Helena Madico, coguionista y asesora de género de «Madres Invisibles». Con el reciente triunfo de las mujeres -y la sociedad- españolas aún por asimilar es imposible no girar la vista hacia quienes aún luchan por abrir brechas de igualdad, de Norte a Sur, para que la libertad de decisión de cada mujer sea reconocida como un derecho inalienable.
Desde este Sur de Europa que en los últimos meses se ha visto amenazado por una contrarreforma que pretendía convertir en ilegales el 90% de los abortos practicados en los últimos años. Y desde ese otro Sur de Europa, Marruecos, en el que se calcula que más del 95% ya lo son.

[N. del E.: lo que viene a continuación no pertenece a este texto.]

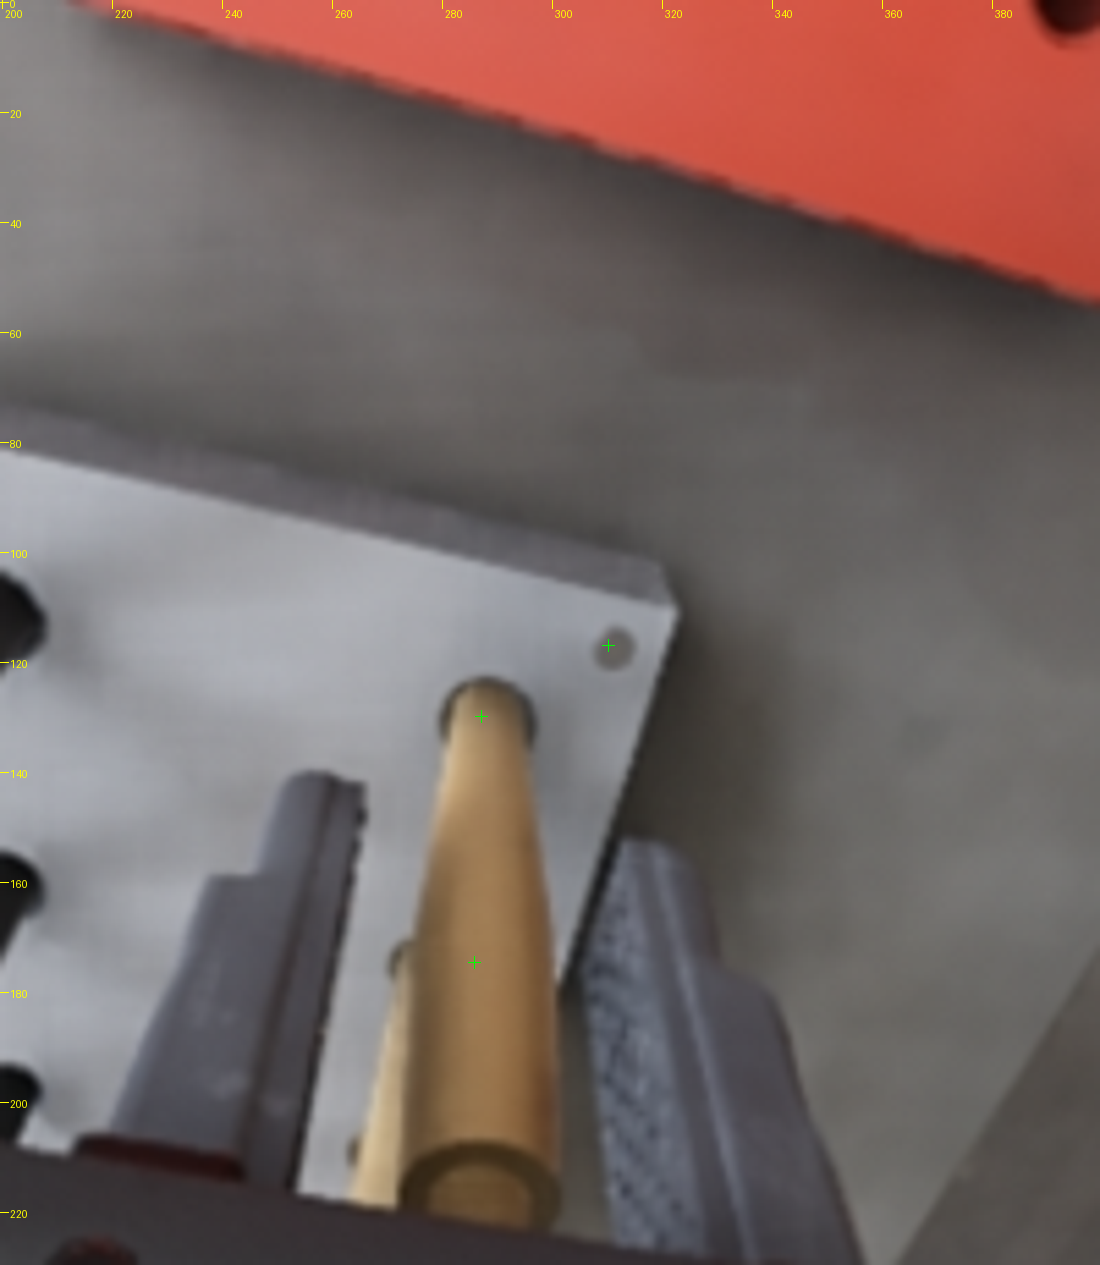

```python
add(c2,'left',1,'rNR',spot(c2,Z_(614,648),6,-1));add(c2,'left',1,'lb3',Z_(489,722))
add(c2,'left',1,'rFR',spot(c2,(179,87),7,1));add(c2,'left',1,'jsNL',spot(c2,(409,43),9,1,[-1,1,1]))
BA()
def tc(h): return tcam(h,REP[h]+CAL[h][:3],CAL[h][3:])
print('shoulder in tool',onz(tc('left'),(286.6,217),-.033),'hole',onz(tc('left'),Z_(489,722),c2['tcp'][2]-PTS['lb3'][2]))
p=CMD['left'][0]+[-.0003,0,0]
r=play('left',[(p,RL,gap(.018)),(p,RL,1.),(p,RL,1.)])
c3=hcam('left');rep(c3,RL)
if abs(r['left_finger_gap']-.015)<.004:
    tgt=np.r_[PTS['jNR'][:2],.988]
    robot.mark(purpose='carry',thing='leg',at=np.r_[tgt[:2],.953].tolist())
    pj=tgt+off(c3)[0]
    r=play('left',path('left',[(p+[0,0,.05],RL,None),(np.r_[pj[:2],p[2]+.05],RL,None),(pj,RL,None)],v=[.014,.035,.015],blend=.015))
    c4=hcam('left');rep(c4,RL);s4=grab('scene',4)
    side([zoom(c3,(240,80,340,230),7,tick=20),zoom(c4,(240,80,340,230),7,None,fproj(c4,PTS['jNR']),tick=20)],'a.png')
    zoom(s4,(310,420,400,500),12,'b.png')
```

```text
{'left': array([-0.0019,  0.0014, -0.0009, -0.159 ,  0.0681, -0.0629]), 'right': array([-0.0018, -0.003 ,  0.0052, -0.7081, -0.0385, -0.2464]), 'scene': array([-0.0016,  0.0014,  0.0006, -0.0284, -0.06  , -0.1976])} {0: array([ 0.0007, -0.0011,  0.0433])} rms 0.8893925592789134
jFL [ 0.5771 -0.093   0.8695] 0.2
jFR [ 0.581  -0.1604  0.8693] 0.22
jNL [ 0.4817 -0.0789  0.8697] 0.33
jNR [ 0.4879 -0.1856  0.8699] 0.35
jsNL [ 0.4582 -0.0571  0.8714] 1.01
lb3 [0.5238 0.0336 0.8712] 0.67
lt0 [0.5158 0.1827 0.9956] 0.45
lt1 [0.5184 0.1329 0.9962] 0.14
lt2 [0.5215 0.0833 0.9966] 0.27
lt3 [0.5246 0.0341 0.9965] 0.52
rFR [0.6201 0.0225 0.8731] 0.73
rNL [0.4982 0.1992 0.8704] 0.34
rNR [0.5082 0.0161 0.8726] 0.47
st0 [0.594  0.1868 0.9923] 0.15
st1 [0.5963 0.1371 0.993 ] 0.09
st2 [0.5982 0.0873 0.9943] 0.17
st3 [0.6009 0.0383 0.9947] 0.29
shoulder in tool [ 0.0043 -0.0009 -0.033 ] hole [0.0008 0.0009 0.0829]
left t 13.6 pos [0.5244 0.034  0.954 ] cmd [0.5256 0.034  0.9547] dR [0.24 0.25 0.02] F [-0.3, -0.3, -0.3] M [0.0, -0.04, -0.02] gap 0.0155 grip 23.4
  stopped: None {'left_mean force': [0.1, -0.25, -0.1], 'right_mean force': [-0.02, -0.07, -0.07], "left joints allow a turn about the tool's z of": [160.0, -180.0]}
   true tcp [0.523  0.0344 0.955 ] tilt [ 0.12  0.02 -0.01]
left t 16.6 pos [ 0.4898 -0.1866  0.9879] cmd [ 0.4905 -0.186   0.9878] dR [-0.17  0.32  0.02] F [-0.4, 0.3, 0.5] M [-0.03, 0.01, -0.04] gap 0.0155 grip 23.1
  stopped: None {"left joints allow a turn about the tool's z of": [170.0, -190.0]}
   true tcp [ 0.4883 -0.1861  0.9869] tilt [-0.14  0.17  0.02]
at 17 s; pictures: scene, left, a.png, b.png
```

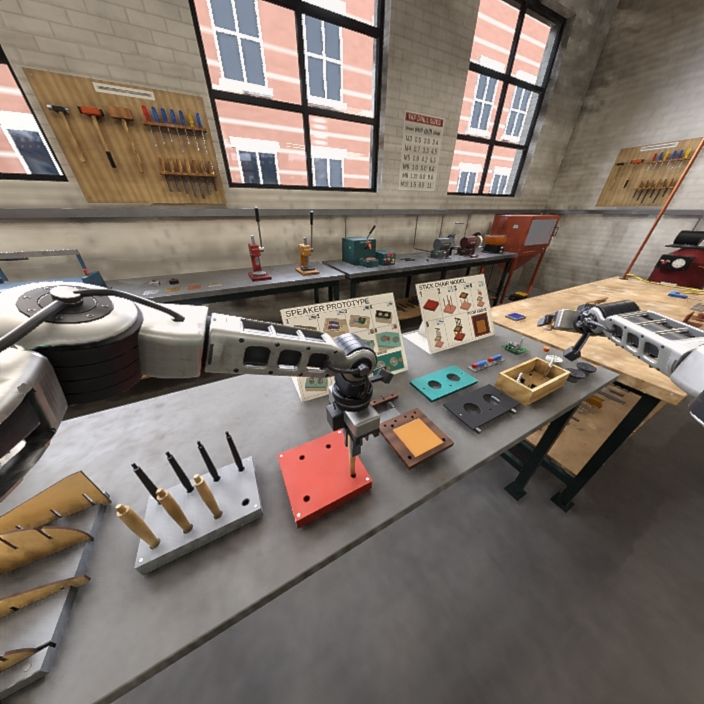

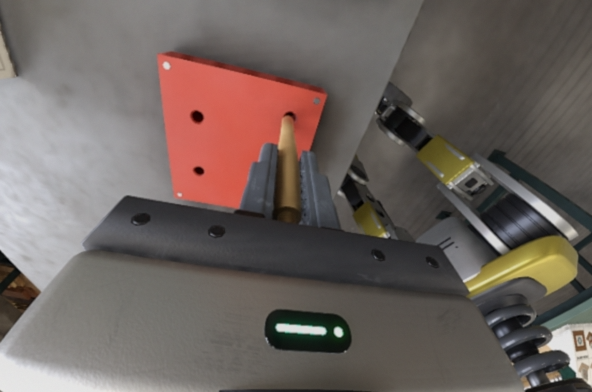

Cada día, y a tan solo 14 kilómetros de la costa española, se practican entre 600 y 800 abortos clandestinos frente a los 20-40 que están dentro de una de las leyes más restrictivas de nuestro entorno geográfico. Estas cifras, de actualidad gracias al Día de Acción Global por la Despenalización del Aborto, son parte de la compleja realidad social que rodea a las madres solteras y parte del puzle narrativo que construye el documental en desarrollo Madres Invisibles.
30.000 mujeres afrontan cada año la maternidad en soledad en Marruecos. Criminalizadas por el artículo 490 del Código Penal, estigmatizadas socialmente como malas hijas y malas musulmanas y expulsadas del entorno familiar para salvaguardar la honra del linaje, muchas de ellas piensan e intentan abortar.
Y arrojo más cifras a tener en cuenta. La intervención cuesta entre 200 y 1.400 euros, una cantidad accesible a pocos bolsillos, si tenemos en cuenta que el salario mínimo está en torno a 220 euros. Gabinetes médicos, enfermerías o domicilios de curanderas y charlatanes son algunos de los escenarios en los que se practican estos peligrosos abortos clandestinos. Uso de pinchos o de plantas medicinales, introducción de ácidos en el interior de la vagina… Las consecuencias son fáciles de adivinar. Hemorragias continuadas, esterilidad o, en el peor de los casos, la muerte. Se calcula que un 13% de la mortalidad materna se debe a esta razón. De nuevo la crudeza de las estadísticas.
El debate sobre el acceso a un aborto legal y seguro en el país vecino está sobre la mesa desde hace años. Avivado por organizaciones feministas y sanitarias nacionales, permanece sin embargo estancado. Y ello, pese a las recomendaciones de la Declaración de Beijing -de la que se cumplen dos décadas- o pese a la condena expresa de la CEDAW (Convención sobre la Eliminación de todas las Formas de Discriminación contra la Mujer). Como en tantas otras latitudes, la voluntad política para hacer converger la ley y la cambiante realidad social es nula. La salud y los derechos reproductivos y sexuales de mujeres y niñas, el tratamiento de los embarazos no deseados desde una perspectiva integral, las políticas positivas a favor de la educación sexual o la lucha contra la violencia y la discriminación no son prioritarios. La igualdad no es prioritaria. Nada nuevo bajo el sol.
Con el reciente triunfo de las mujeres -y la sociedad- españolas aún por asimilar, y a punto de salir a la calle para reclamar la despenalización del aborto un 28 de septiembre más, es imposible no girar la vista hacia quienes aún luchan por abrir brechas de igualdad. Hacia quienes, de Norte a Sur, trabajan sin tregua para que la libertad de decisión de cada mujer sea reconocida como un derecho inalienable.